Догадка лопнула, однако Страмбург отнюдь не был огорчен. Он понимал: если Фрунзе находится здесь, то он, несомненно, встретится с Михайловым, а это значит — попадет в его, Страмбурга, поле зрения. Постепенно мысли его начали работать в другом направлении. Надо было решать, что делать дальше. Страмбург видел, что местное начальство ловит каждое слово Михайлова, — он стал для них авторитетом. А кому лучше, чем Страмбургу, было видно, что созданная Михайловым подпольная большевистская организация с каждым днем крепнет, набирается сил. Михайлов, другие большевистские руководители — Мясников, Любимов, Ландер, Могилевский, Фомин — свободно разъезжают по прифронтовой территории, проводят нелегальные совещания, выступают в частях, гарнизонах, среди рабочих, пропагандируют большевистские идеи, привлекают на свою сторону все больше и больше людей. Помимо Минска созданы большевистские организации в Несвиже, Ивенце, Лунинце... Нет, сейчас кончать с одним Михайловым — уже мало. Надо выявить как можно больше членов их организации, а затем... — Страмбург резко, словно шашкой, рубанул воздух ладонью.

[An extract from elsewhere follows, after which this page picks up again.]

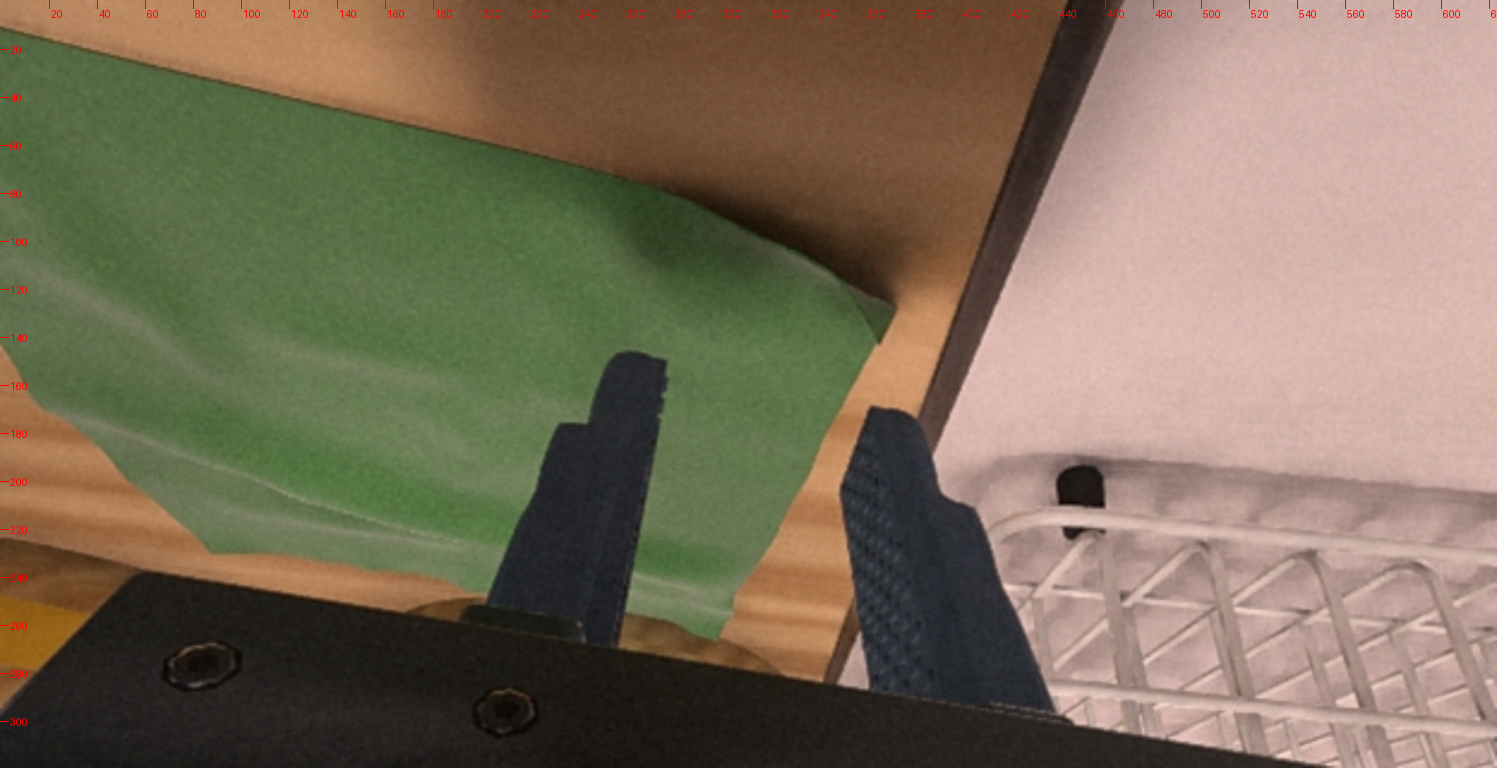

Опять вскочил на ноги и начал быстро расхаживать по комнате. Его мучил сейчас один-единственный вопрос: каким образом добыть фамилии всех или большинства членов подпольной большевистской организации? Руководящий центр ее насчитывал не больше пятнадцати человек, но сплачивал вокруг себя еще около семидесяти активистов, через которых и осуществлялась связь с фронтом и другими городами Северо-Западного края.

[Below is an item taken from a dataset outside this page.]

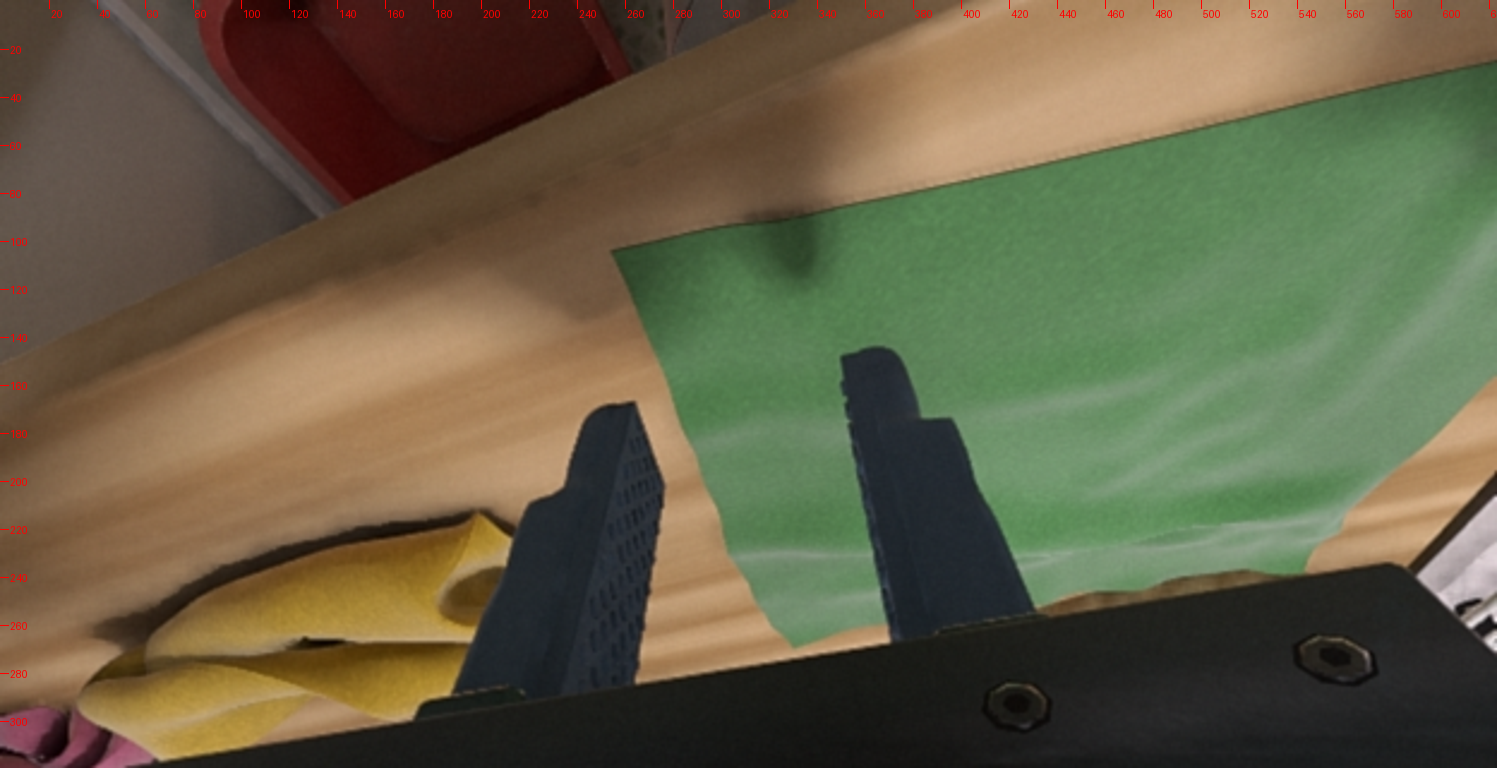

«Черт бы побрал этого Михайлова! Это он придумал такую дьявольскую систему конспирации. Откуда такой опыт? Я уже сколько месяцев якшаюсь с ними и то знаю только семерых руководителей, а мне надо знать всех! И я буду их знать!»
Он достал из кармана часы — пора!
Страмбург всегда тщательно следил за своим внешним обликом. Ему надо было выглядеть то рабочим, то мелким чиновником. И то и другое Страмбургу удавалось. Через минуту он взглянул на себя в зеркало и удовлетворенно хмыкнул. Далеко не новое, но опрятное пальто с меховым воротником, поношенная каракулевая шапка-пирожок как нельзя лучше подходили к избранной им сегодня для себя роли.
Еще раз окинул взглядом свое жилище — не оставлено ли чего? — и вышел. Он направлялся на собрание группы активистов. Идти было недалеко — собрание, как он полагал, должно было состояться где-то на Раковской. Точного адреса Страмбург не знал. По условиям конспирации старшие групп встречали своих товарищей в условленных местах и только там называли адрес. Местом встречи была Петропавловская церковь, где Страмбурга и других членов их группы должен был встречать Ландер.
Через десять минут Страмбург был на месте. Сделал вид, будто разглядывает церковь, которую называли по-разному — то Петропавловской, то Екатерининской, то Желтой, — а сам внимательно посматривал по сторонам, чтобы не пропустить появления Ландера. Если бы кто-нибудь из прохожих и обратил внимание на одинокого человека, фланирующего вокруг церкви, он бы не удивился: один из многих тысяч приезжих знакомится с достопримечательностями Минска. Церковь была построена в начале семнадцатого века и действительно вызывала у знатоков немалый интерес. Это была трехнефная шестистолпная базилика, вход в которую украшали две башни. Над главным фасадом — лепные карнизы и портал.